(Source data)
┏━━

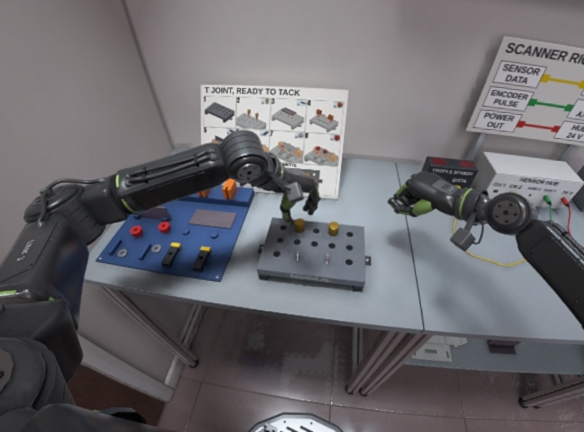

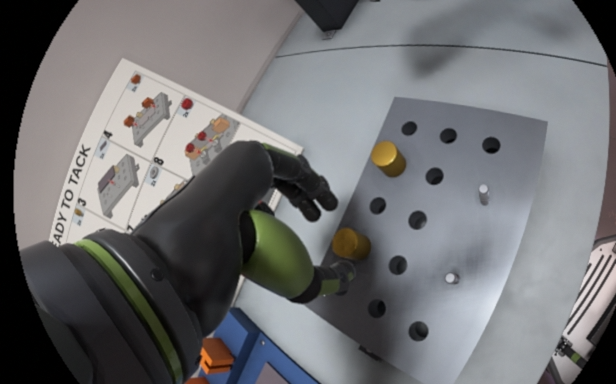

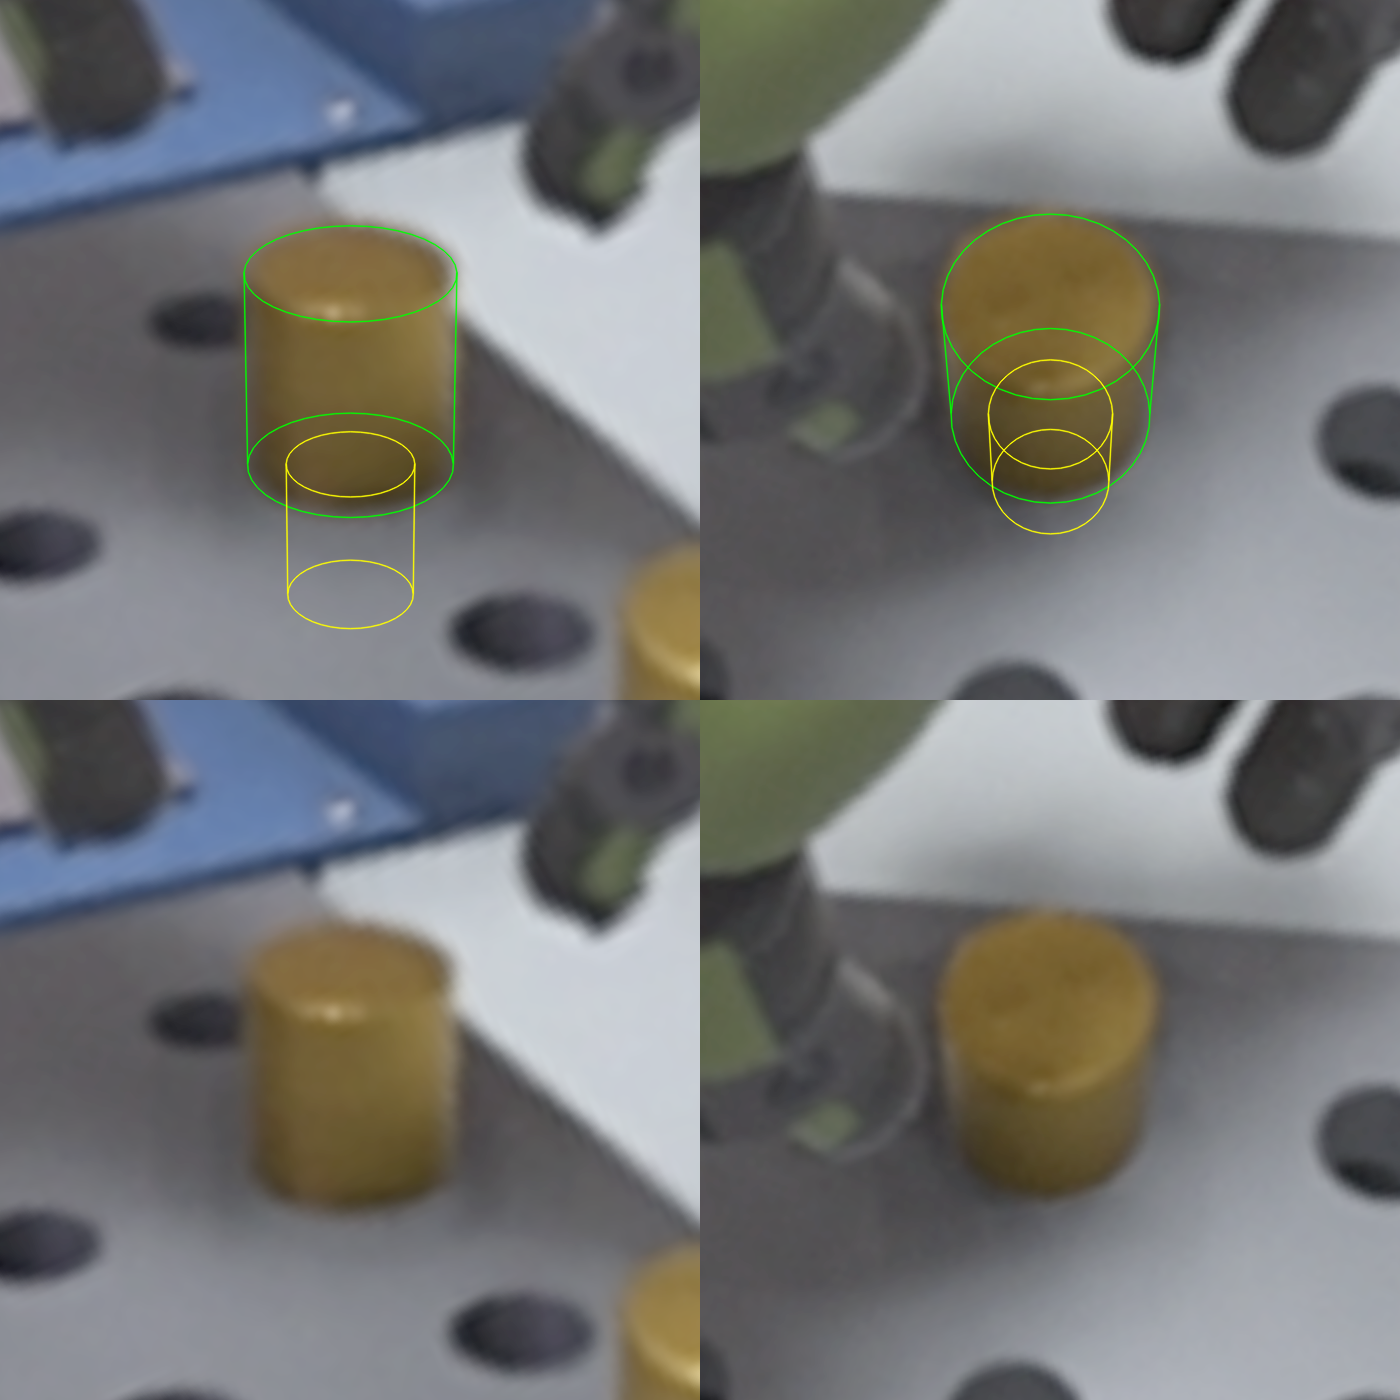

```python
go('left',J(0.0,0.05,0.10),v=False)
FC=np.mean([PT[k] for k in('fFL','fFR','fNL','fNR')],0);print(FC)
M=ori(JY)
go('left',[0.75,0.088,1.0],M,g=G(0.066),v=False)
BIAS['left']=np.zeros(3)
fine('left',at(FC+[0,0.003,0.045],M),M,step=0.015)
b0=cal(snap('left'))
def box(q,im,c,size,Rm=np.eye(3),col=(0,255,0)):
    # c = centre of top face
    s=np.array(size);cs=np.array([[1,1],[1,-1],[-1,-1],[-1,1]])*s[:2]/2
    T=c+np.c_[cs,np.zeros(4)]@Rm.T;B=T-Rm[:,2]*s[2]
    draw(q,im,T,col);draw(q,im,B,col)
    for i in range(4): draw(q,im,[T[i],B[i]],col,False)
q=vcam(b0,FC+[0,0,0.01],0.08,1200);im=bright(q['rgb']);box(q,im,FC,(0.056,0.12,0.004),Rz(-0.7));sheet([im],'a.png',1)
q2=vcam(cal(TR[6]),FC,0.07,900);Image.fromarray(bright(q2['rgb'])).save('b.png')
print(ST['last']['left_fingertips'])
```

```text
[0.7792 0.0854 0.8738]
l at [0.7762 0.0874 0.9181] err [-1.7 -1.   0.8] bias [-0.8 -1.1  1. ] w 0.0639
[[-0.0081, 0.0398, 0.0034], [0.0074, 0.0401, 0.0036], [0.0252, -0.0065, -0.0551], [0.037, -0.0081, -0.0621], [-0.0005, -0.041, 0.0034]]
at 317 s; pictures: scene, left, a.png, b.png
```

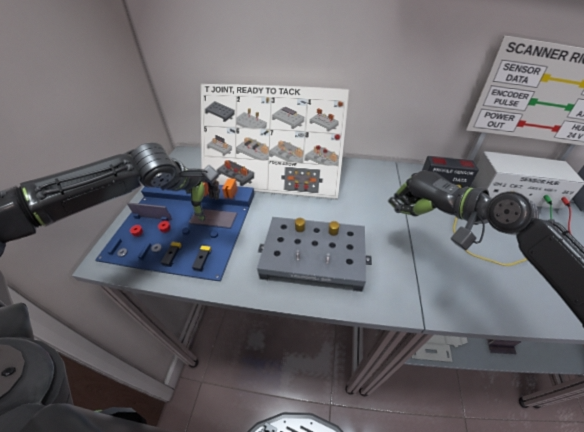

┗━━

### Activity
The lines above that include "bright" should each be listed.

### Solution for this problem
q=vcam(b0,FC+[0,0,0.01],0.08,1200);im=bright(q['rgb']);box(q,im,FC,(0.056,0.12,0.004),Rz(-0.7));sheet([im],'a.png',1)
q2=vcam(cal(TR[6]),FC,0.07,900);Image.fromarray(bright(q2['rgb'])).save('b.png')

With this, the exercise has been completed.